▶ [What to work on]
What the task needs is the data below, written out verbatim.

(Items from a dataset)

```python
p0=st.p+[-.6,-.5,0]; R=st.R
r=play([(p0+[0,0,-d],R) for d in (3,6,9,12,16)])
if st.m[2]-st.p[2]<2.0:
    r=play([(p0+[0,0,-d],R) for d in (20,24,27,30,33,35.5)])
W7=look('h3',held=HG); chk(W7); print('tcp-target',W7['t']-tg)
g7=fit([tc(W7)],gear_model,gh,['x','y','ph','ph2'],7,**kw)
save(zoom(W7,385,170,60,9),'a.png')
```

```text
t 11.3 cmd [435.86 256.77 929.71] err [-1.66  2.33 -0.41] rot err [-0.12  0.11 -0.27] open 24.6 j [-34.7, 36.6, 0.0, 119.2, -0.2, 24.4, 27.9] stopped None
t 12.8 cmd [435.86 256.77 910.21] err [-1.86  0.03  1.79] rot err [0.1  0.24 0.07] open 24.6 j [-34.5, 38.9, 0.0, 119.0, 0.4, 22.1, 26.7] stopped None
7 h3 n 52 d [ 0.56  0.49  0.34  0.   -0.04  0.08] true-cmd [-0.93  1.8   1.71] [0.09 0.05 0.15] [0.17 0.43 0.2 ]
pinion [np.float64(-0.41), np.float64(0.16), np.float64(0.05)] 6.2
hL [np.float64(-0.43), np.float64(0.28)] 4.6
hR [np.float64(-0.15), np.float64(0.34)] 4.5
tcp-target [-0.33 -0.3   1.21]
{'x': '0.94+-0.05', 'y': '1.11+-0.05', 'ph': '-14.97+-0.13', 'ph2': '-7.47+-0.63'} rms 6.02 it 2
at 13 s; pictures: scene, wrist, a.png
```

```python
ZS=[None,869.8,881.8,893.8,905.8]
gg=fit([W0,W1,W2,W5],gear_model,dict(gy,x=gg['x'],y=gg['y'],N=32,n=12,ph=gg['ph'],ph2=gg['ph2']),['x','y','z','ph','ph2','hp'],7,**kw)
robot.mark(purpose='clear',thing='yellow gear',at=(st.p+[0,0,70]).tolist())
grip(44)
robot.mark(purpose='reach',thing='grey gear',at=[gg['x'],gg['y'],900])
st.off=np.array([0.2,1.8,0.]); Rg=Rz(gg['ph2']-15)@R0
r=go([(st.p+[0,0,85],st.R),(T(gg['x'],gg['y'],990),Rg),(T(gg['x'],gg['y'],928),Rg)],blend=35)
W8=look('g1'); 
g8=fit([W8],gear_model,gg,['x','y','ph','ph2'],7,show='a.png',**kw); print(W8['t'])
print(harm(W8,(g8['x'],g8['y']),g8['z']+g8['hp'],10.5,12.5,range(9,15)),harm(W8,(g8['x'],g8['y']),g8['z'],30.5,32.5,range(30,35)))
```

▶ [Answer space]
```python
p0=st.p+[-.6,-.5,0]; R=st.R
r=play([(p0+[0,0,-d],R) for d in (3,6,9,12,16)])
if st.m[2]-st.p[2]<2.0:
    r=play([(p0+[0,0,-d],R) for d in (20,24,27,30,33,35.5)])
W7=look('h3',held=HG); chk(W7); print('tcp-target',W7['t']-tg)
g7=fit([tc(W7)],gear_model,gh,['x','y','ph','ph2'],7,**kw)
save(zoom(W7,385,170,60,9),'a.png')
```

```text
t 11.3 cmd [435.86 256.77 929.71] err [-1.66  2.33 -0.41] rot err [-0.12  0.11 -0.27] open 24.6 j [-34.7, 36.6, 0.0, 119.2, -0.2, 24.4, 27.9] stopped None
t 12.8 cmd [435.86 256.77 910.21] err [-1.86  0.03  1.79] rot err [0.1  0.24 0.07] open 24.6 j [-34.5, 38.9, 0.0, 119.0, 0.4, 22.1, 26.7] stopped None
7 h3 n 52 d [ 0.56  0.49  0.34  0.   -0.04  0.08] true-cmd [-0.93  1.8   1.71] [0.09 0.05 0.15] [0.17 0.43 0.2 ]
pinion [np.float64(-0.41), np.float64(0.16), np.float64(0.05)] 6.2
hL [np.float64(-0.43), np.float64(0.28)] 4.6
hR [np.float64(-0.15), np.float64(0.34)] 4.5
tcp-target [-0.33 -0.3   1.21]
{'x': '0.94+-0.05', 'y': '1.11+-0.05', 'ph': '-14.97+-0.13', 'ph2': '-7.47+-0.63'} rms 6.02 it 2
at 13 s; pictures: scene, wrist, a.png
```

```python
ZS=[None,869.8,881.8,893.8,905.8]
gg=fit([W0,W1,W2,W5],gear_model,dict(gy,x=gg['x'],y=gg['y'],N=32,n=12,ph=gg['ph'],ph2=gg['ph2']),['x','y','z','ph','ph2','hp'],7,**kw)
robot.mark(purpose='clear',thing='yellow gear',at=(st.p+[0,0,70]).tolist())
grip(44)
robot.mark(purpose='reach',thing='grey gear',at=[gg['x'],gg['y'],900])
st.off=np.array([0.2,1.8,0.]); Rg=Rz(gg['ph2']-15)@R0
r=go([(st.p+[0,0,85],st.R),(T(gg['x'],gg['y'],990),Rg),(T(gg['x'],gg['y'],928),Rg)],blend=35)
W8=look('g1'); 
g8=fit([W8],gear_model,gg,['x','y','ph','ph2'],7,show='a.png',**kw); print(W8['t'])
print(harm(W8,(g8['x'],g8['y']),g8['z']+g8['hp'],10.5,12.5,range(9,15)),harm(W8,(g8['x'],g8['y']),g8['z'],30.5,32.5,range(30,35)))
```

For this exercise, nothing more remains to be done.